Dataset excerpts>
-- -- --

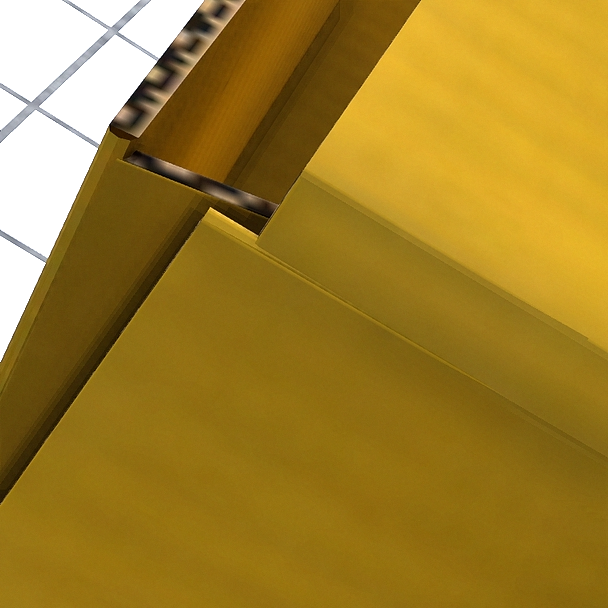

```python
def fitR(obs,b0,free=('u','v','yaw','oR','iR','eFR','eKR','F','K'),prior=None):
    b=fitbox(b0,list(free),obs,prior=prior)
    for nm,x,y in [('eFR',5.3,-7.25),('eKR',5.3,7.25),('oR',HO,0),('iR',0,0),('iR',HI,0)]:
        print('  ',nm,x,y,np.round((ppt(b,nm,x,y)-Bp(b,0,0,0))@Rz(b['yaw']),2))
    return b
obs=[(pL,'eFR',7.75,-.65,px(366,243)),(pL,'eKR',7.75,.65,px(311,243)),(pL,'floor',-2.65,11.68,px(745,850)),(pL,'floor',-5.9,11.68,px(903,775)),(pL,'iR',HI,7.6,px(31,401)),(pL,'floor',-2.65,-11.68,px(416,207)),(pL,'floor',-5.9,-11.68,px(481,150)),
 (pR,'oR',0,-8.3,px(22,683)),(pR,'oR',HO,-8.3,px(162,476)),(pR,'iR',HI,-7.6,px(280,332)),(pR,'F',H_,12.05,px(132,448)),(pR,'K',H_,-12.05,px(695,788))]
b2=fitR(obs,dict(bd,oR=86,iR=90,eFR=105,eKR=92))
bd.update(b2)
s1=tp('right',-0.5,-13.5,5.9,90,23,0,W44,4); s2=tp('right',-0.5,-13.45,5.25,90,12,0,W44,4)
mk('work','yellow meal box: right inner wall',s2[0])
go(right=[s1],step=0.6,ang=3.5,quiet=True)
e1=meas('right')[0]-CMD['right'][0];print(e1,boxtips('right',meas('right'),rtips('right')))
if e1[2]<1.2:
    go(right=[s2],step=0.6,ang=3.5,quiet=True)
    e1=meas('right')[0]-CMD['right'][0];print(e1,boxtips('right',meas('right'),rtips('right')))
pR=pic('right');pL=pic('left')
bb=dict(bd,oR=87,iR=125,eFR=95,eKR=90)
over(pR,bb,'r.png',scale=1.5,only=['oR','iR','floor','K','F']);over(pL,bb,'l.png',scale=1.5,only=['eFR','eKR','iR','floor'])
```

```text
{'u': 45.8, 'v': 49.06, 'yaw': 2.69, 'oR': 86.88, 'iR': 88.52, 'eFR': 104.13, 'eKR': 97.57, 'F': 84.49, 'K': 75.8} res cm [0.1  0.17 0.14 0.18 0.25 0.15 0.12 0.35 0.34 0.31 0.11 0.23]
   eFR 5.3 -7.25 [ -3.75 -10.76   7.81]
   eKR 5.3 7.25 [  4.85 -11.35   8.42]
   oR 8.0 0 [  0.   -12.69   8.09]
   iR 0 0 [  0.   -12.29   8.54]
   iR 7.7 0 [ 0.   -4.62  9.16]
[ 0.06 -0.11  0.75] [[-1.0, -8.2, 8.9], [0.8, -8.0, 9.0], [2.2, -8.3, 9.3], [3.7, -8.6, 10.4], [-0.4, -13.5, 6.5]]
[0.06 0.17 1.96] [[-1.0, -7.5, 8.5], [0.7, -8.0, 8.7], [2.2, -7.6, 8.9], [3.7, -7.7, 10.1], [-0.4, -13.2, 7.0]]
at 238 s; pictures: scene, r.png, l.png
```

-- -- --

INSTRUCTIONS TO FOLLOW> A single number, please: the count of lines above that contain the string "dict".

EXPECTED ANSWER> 2